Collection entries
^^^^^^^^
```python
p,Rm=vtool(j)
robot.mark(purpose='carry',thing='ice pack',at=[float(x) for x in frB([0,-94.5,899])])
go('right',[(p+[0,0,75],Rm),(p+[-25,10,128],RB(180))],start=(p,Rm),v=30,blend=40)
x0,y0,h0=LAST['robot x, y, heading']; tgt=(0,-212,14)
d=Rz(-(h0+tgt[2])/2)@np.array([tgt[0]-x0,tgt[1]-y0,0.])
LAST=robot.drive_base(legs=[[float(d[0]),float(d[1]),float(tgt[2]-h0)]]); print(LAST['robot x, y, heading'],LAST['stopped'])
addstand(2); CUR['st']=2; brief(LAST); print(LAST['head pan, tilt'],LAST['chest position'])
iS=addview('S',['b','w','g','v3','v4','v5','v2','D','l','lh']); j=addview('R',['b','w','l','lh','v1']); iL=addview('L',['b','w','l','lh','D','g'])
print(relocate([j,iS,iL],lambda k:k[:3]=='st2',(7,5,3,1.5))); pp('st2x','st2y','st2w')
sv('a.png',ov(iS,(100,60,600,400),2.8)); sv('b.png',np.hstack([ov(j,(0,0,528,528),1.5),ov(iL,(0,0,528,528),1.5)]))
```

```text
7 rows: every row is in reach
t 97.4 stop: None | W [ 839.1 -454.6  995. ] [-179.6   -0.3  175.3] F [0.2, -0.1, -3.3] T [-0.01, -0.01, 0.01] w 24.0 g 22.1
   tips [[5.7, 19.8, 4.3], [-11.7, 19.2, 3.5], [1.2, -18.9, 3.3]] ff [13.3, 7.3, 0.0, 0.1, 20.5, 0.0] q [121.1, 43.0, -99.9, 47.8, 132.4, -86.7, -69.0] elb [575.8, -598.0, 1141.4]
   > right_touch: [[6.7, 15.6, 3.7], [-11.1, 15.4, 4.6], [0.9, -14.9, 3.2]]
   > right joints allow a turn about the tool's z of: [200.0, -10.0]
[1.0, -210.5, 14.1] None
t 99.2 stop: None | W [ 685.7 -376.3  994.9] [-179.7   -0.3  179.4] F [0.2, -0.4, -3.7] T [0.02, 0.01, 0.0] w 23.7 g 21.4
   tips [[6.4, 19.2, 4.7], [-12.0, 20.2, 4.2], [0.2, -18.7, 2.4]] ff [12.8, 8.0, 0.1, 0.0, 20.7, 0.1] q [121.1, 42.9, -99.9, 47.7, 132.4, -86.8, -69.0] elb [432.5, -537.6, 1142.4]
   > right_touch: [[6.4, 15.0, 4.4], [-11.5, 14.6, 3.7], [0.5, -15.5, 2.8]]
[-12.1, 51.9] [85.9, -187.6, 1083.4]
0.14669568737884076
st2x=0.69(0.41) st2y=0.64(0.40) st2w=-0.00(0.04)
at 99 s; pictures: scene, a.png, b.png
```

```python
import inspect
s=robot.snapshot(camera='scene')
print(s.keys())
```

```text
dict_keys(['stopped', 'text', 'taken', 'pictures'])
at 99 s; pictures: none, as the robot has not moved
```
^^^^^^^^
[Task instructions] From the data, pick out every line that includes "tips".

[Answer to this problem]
   tips [[5.7, 19.8, 4.3], [-11.7, 19.2, 3.5], [1.2, -18.9, 3.3]] ff [13.3, 7.3, 0.0, 0.1, 20.5, 0.0] q [121.1, 43.0, -99.9, 47.8, 132.4, -86.7, -69.0] elb [575.8, -598.0, 1141.4]
   tips [[6.4, 19.2, 4.7], [-12.0, 20.2, 4.2], [0.2, -18.7, 2.4]] ff [12.8, 8.0, 0.1, 0.0, 20.7, 0.1] q [121.1, 42.9, -99.9, 47.7, 132.4, -86.8, -69.0] elb [432.5, -537.6, 1142.4]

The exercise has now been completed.